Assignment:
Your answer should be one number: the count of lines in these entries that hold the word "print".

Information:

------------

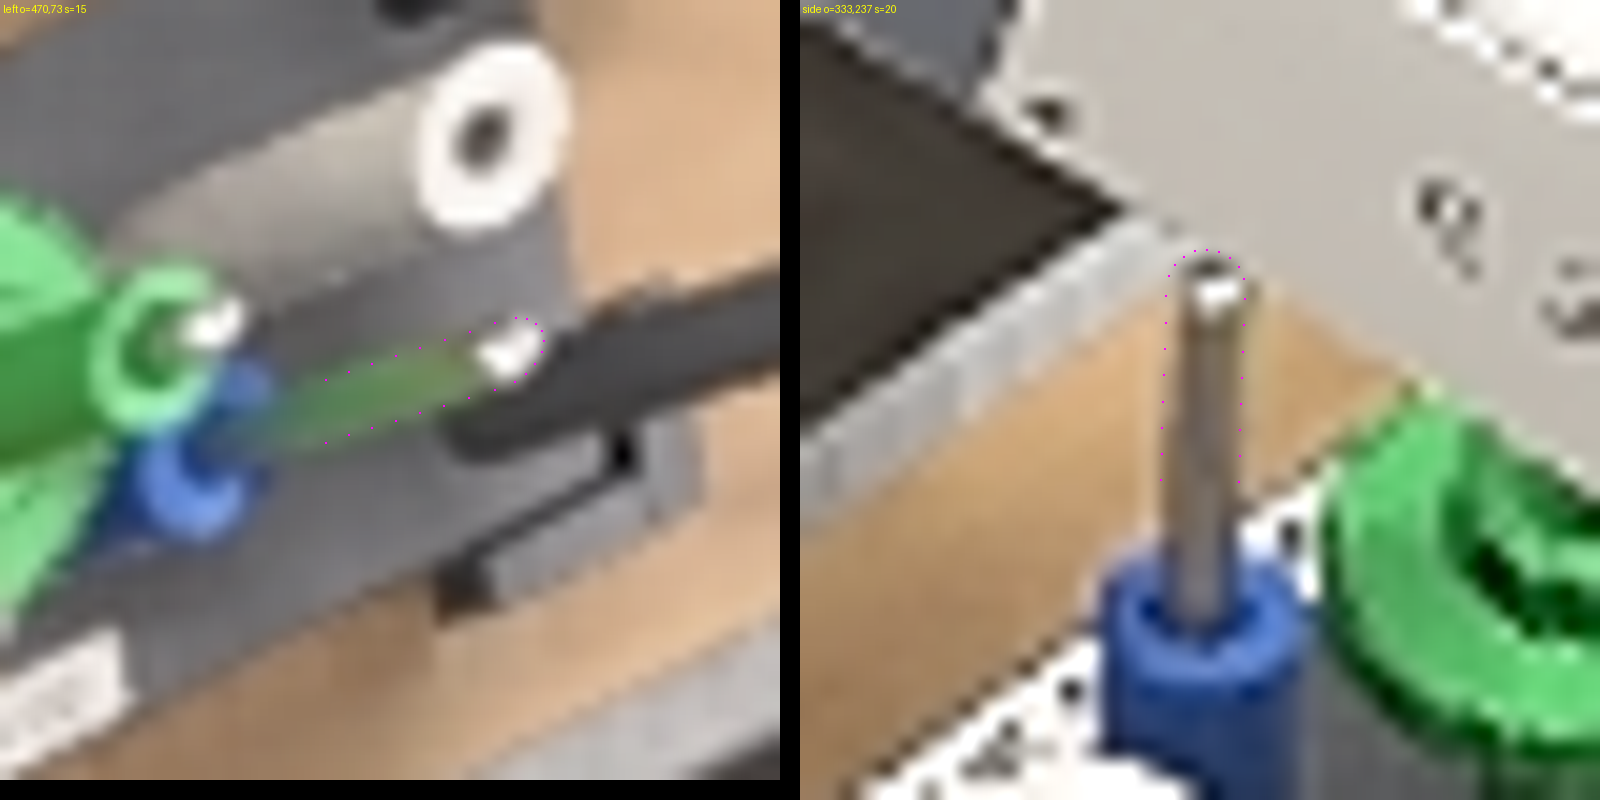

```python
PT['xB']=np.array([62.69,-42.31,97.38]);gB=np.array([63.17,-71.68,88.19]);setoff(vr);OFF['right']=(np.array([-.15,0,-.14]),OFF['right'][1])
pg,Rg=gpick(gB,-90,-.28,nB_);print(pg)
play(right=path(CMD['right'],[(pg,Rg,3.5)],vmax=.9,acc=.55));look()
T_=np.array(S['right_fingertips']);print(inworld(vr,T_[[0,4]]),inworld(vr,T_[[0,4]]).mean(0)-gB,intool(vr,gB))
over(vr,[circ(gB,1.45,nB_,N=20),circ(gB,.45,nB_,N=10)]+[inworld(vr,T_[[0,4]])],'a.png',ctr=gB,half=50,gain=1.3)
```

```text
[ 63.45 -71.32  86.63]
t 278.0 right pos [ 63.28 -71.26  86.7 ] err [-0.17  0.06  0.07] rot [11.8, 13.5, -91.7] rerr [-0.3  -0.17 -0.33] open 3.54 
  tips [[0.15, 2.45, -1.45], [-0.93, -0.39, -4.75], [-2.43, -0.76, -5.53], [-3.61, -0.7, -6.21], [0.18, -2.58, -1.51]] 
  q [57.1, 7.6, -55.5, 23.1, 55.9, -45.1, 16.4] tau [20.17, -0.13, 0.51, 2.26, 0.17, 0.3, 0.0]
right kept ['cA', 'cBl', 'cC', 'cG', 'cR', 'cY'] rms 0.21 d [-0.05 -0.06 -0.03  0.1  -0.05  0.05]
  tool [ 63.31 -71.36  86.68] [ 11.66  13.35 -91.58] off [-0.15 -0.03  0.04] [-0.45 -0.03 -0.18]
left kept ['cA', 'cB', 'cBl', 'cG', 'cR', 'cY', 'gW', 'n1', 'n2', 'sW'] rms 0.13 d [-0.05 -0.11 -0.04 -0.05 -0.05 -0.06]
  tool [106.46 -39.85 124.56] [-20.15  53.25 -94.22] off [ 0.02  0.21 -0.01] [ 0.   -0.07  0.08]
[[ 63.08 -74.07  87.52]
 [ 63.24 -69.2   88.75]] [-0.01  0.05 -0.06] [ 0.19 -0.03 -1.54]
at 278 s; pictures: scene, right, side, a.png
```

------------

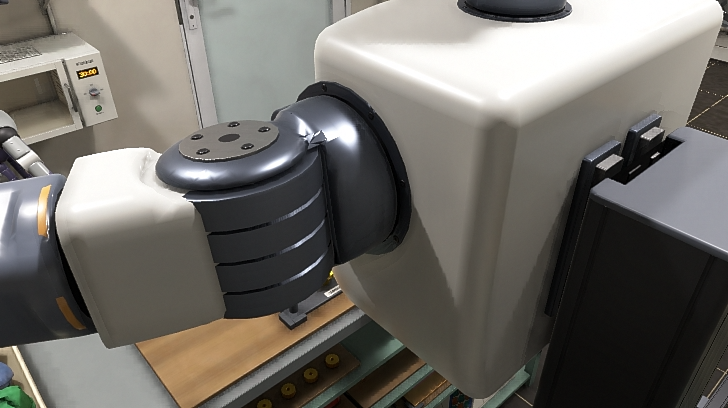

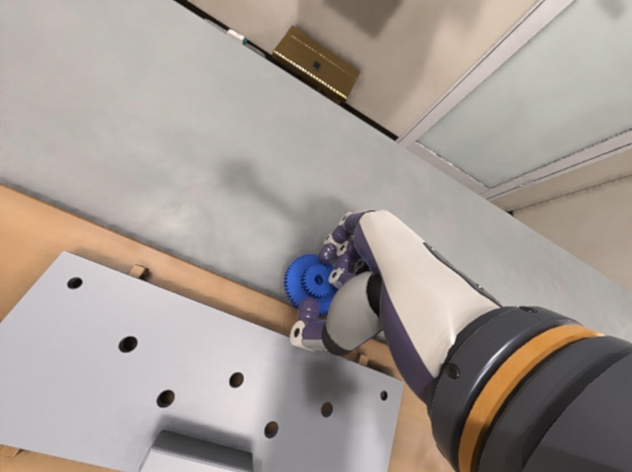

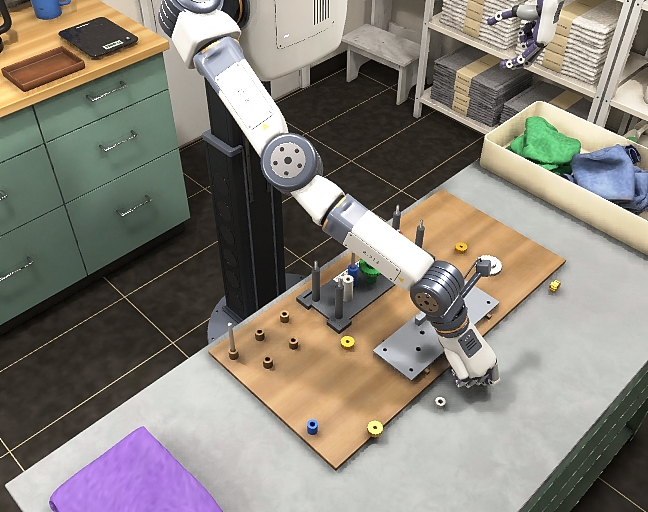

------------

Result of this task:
2